The autocatalytic function is the capacity of DNA to make a copy of itself. This capacity is known as replication. Watson and Crick proposed a mechanism of replication on the basis of its double helical structure. According to them, the two strands were capable of unwinding and separating and acting as templates during the synthesis of a new nucleotide chain. The method of DNA replication is semi conservative in nature, because the daughter DNA molecule is made of one parental polynucleotide chain and one newly synthesised chain.
According to Watson and Crick, each strand of DNA serves as a template for the synthesis of a new strand which is complementary to the template strand. Due to the specificity of base pairing, each nucleotide of separated chains attract its complementary nucleotide from the nucleoplasm so that A pairs with T and vice versa; C pairs with G and vice versa.
Once, the nucleotides are attached by their hydrogen bonds, the sugar radicals unite through their phosphate components, completing the formation of a new polynucleotide chain. The template and the newly synthesised strand forms a new double strand which is identical to the parent DNA molecule.
Experimental Evidence of Semiconservative Replication:
The semiconservative replication of DNA was confirmed by an experiment conducted by M Messelson and F W Stahl in 1958. Messelson and Stahl grew E.coli in a medium containing radioactive isotope of nitrogen 15N for many generations. Thus, the entire DNA became labelled with 15N. These cells were transferred to a culture medium containing normal isotope of nitrogen 14N. The cells were left for a specific period of time corresponding to the generation time for E.coli, i.e. the time needed for the cells to divide once and therefore, for the DNA to replicate once.
The samples were subject to density gradient centrifugation. When a solution of cesium chloride (CsCl) is spun in a centrifuge at a very high speed (50 000 revolutions per minute) for many hours, the salt tends to settle down in the centrifuge tube creating a density gradient. In this gradient, the highest ion concentration will be encountered at the bottom. When DNA is mixed with CsCl, it will finally settle at some point in the tube, where the centrifugal force balances the buoyancy of DNA.

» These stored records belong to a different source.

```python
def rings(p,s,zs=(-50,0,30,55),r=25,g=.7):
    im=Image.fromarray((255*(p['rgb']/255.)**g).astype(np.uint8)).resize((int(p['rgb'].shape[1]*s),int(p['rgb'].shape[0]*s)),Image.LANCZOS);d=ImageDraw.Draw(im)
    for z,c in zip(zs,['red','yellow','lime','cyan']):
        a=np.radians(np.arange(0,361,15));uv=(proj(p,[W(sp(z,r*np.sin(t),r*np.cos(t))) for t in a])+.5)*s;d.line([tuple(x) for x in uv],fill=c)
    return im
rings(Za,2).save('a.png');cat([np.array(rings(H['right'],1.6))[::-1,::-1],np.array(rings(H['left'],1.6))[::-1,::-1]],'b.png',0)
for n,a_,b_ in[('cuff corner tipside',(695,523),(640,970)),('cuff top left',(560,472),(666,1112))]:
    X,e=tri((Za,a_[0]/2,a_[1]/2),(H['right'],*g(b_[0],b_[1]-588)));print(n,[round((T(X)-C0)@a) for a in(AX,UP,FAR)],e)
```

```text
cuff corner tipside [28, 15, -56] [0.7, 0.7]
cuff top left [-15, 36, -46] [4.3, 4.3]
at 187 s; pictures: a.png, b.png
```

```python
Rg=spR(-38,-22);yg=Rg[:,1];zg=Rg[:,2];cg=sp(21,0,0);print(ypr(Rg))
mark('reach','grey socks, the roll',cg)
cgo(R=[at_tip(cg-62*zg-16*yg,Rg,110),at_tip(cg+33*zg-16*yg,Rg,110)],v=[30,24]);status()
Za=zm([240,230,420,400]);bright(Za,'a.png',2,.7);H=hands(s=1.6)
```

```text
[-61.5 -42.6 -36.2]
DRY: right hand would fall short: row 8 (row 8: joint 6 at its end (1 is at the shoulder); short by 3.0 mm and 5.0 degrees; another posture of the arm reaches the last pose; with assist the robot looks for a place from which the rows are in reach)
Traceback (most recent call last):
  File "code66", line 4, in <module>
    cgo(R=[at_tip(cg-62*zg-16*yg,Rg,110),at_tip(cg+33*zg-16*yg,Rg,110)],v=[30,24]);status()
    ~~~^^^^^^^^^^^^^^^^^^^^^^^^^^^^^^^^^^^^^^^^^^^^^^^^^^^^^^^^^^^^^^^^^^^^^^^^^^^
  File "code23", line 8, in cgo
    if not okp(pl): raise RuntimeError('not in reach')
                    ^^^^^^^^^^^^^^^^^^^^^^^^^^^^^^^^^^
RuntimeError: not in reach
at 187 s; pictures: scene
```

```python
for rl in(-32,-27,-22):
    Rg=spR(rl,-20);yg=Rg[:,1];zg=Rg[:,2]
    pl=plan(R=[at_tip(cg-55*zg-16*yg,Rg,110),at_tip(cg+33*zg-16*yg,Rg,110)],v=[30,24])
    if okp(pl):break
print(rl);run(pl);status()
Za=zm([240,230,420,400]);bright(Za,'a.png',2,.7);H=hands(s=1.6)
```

The buoyancy of DNA depends on its density, which in turn reflects the ratio of G-C to A-T base pairs. DNA was isolated from the cells at each generation and the DNA molecules containing 15N and 14N was separated on CsCl equilibrium density gradient centrifugation. When the sample is examined under ultraviolet light, the DNA appeared as a narrow band. The positions of the bands of DNA extracted from cells grown in radioactive and normal medium are shown in Fig. 3(a).
It was observed that initially when the entire DNA contained heavy nitrogen, the DNA settled at the bottom. After one generation, the DNA molecule comprised of a hybrid molecule i.e. 14N – 15N, which is made of one strand of heavy DNA and one strand of light DNA. Messelson and Stahl observed that such DNA was actually half dense indicating the presence of hybrid DNA molecules.
After second round of replication there would be four DNA molecules of which two are hybrid in nature i.e. 14N – 15N, with a density as obtained earlier and the remaining two molecules would be made of light strands (14N –14N), which has a density much lighter than the previous two bands. Thus these experiments conclusively demonstrated that DNA replication is semiconservative (Fig. 3b).